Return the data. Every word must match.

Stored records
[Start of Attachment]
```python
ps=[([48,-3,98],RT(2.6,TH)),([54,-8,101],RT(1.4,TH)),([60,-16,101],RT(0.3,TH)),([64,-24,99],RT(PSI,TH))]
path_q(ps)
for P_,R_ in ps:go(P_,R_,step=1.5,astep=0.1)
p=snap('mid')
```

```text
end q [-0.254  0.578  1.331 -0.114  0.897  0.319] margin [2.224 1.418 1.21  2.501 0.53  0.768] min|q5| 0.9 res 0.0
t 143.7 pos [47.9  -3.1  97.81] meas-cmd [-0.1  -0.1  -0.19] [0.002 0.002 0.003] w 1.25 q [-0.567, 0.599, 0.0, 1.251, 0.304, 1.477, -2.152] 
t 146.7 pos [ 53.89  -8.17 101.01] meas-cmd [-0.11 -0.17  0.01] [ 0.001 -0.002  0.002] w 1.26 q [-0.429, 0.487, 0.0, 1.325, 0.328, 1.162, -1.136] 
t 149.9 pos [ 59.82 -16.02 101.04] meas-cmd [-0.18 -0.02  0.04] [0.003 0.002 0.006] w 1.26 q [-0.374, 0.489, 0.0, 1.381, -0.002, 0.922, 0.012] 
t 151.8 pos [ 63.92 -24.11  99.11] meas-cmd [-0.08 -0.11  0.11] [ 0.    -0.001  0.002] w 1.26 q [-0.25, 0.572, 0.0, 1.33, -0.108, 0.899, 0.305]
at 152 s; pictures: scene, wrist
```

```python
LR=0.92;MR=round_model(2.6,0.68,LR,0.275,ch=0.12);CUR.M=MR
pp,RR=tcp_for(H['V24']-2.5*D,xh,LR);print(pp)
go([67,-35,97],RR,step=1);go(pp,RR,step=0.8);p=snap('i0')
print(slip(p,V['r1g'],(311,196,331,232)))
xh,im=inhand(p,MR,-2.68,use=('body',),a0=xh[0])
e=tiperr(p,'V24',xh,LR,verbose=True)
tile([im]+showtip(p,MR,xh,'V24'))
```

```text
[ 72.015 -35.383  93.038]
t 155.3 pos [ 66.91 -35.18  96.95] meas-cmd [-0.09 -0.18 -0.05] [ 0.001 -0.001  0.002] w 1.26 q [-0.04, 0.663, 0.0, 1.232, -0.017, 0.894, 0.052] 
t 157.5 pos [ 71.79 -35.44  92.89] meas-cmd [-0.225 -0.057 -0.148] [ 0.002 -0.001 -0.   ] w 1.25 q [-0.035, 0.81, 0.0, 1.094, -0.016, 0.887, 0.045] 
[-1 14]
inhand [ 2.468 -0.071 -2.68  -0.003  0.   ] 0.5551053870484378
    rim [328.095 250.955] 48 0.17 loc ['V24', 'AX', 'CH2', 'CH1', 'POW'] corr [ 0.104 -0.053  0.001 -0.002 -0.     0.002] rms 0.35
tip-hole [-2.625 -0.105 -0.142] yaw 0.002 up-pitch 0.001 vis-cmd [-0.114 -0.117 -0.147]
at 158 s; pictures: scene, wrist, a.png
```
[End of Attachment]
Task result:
```python
ps=[([48,-3,98],RT(2.6,TH)),([54,-8,101],RT(1.4,TH)),([60,-16,101],RT(0.3,TH)),([64,-24,99],RT(PSI,TH))]
path_q(ps)
for P_,R_ in ps:go(P_,R_,step=1.5,astep=0.1)
p=snap('mid')
```

```text
end q [-0.254  0.578  1.331 -0.114  0.897  0.319] margin [2.224 1.418 1.21  2.501 0.53  0.768] min|q5| 0.9 res 0.0
t 143.7 pos [47.9  -3.1  97.81] meas-cmd [-0.1  -0.1  -0.19] [0.002 0.002 0.003] w 1.25 q [-0.567, 0.599, 0.0, 1.251, 0.304, 1.477, -2.152] 
t 146.7 pos [ 53.89  -8.17 101.01] meas-cmd [-0.11 -0.17  0.01] [ 0.001 -0.002  0.002] w 1.26 q [-0.429, 0.487, 0.0, 1.325, 0.328, 1.162, -1.136] 
t 149.9 pos [ 59.82 -16.02 101.04] meas-cmd [-0.18 -0.02  0.04] [0.003 0.002 0.006] w 1.26 q [-0.374, 0.489, 0.0, 1.381, -0.002, 0.922, 0.012] 
t 151.8 pos [ 63.92 -24.11  99.11] meas-cmd [-0.08 -0.11  0.11] [ 0.    -0.001  0.002] w 1.26 q [-0.25, 0.572, 0.0, 1.33, -0.108, 0.899, 0.305]
at 152 s; pictures: scene, wrist
```

```python
LR=0.92;MR=round_model(2.6,0.68,LR,0.275,ch=0.12);CUR.M=MR
pp,RR=tcp_for(H['V24']-2.5*D,xh,LR);print(pp)
go([67,-35,97],RR,step=1);go(pp,RR,step=0.8);p=snap('i0')
print(slip(p,V['r1g'],(311,196,331,232)))
xh,im=inhand(p,MR,-2.68,use=('body',),a0=xh[0])
e=tiperr(p,'V24',xh,LR,verbose=True)
tile([im]+showtip(p,MR,xh,'V24'))
```

```text
[ 72.015 -35.383  93.038]
t 155.3 pos [ 66.91 -35.18  96.95] meas-cmd [-0.09 -0.18 -0.05] [ 0.001 -0.001  0.002] w 1.26 q [-0.04, 0.663, 0.0, 1.232, -0.017, 0.894, 0.052] 
t 157.5 pos [ 71.79 -35.44  92.89] meas-cmd [-0.225 -0.057 -0.148] [ 0.002 -0.001 -0.   ] w 1.25 q [-0.035, 0.81, 0.0, 1.094, -0.016, 0.887, 0.045] 
[-1 14]
inhand [ 2.468 -0.071 -2.68  -0.003  0.   ] 0.5551053870484378
    rim [328.095 250.955] 48 0.17 loc ['V24', 'AX', 'CH2', 'CH1', 'POW'] corr [ 0.104 -0.053  0.001 -0.002 -0.     0.002] rms 0.35
tip-hole [-2.625 -0.105 -0.142] yaw 0.002 up-pitch 0.001 vis-cmd [-0.114 -0.117 -0.147]
at 158 s; pictures: scene, wrist, a.png
```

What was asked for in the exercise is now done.